Use whatever nuts and seeds you already have. Like with most recipes, it is more about customizing everything with your twists.
- 1/2 cup unsweetened coconut flake
- 2 cups slivered raw almonds (slivered almonds do best here)
- 1 1/4 cup raw pecans
- 1 cup raw walnuts
- 3 Tbsp chia seeds
- 1 Tbsp flaxseed meal
- 1 1/2 tsp ground cinnamon (optional)
- 2 Tbsp coconut, cane, or muscovado sugar
- 1/4 tsp sea salt
- 3 tbsp coconut or olive oil
- 1/3 scant cup maple syrup (or sub agave or honey if not vegan)
- 1/4 cup dried blueberries (optional // or other dried fruit)
- 1/4 cup roasted unsalted sunflower seeds (optional)
- Preheat the oven to 325 degrees F (162 C) and position a rack in the center of the oven.
- In a large mixing bowl, combine the coconut, nuts, chia seeds, flaxseed, cinnamon, coconut sugar, and salt.
- In a small saucepan over low heat, warm the coconut oil and maple syrup, pour over the dry ingredients and mix well.
- Spread the mixture evenly onto a large baking sheet (may require two depending on size) and bake for 20 minutes.

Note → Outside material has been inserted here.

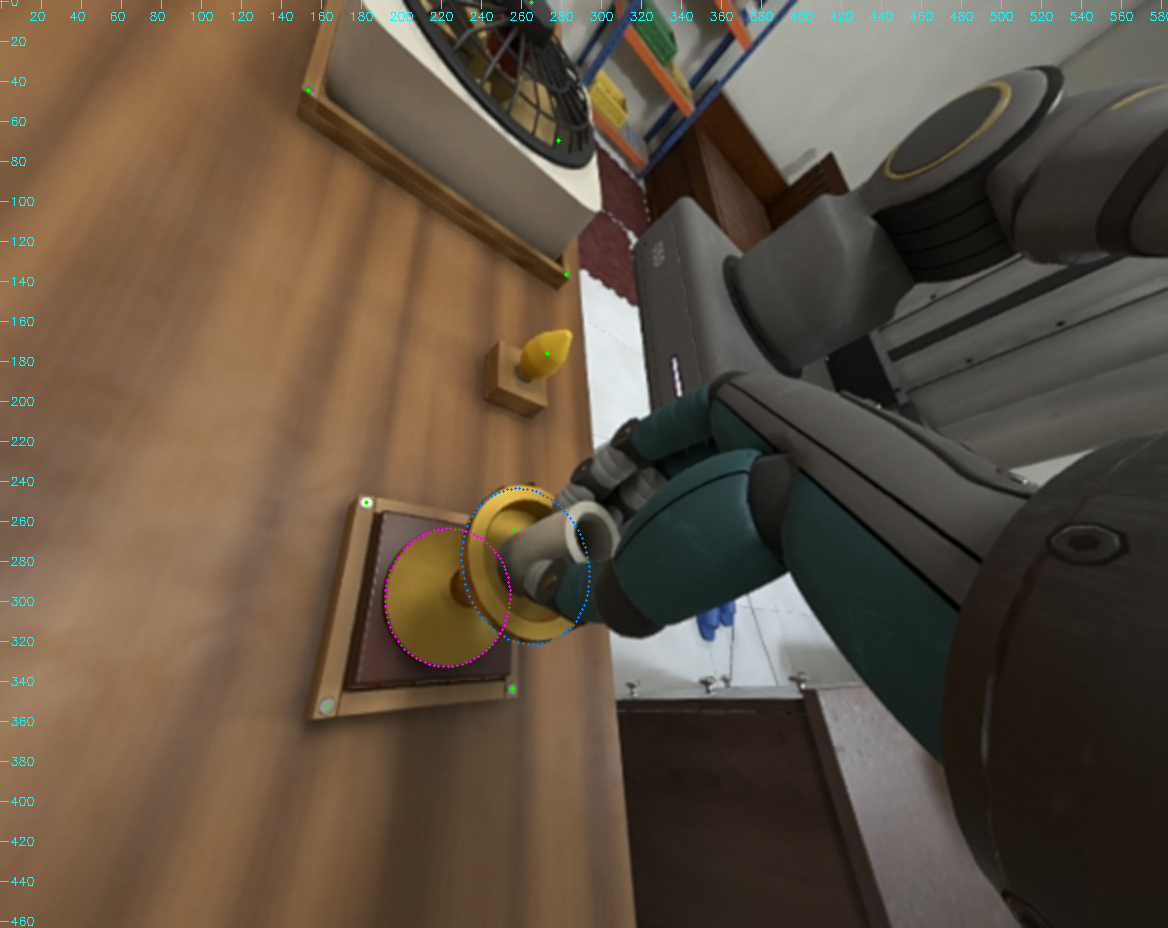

Then remove from oven, add dried blueberries, and roasted sunflower seeds, and stir.
- Increase heat to 340 degrees F (171 C) and return to oven for another 5-8 minutes, or until deep golden brown.
- The coconut oil will help this granola crisp up nicely, but be sure to observe it as it browns quickly.
- Once the granola is visibly browned and done cooking (about 27 minutes total for me), remove it from the oven and let it cool completely.
- Store in a container with an air-tight seal, and it should keep for a few weeks.
There you have it. For us, this recipe is a traveling companion. We use it as a paleo snack, and since the children genuinely enjoy it, it is a favorite that just keeps coming back!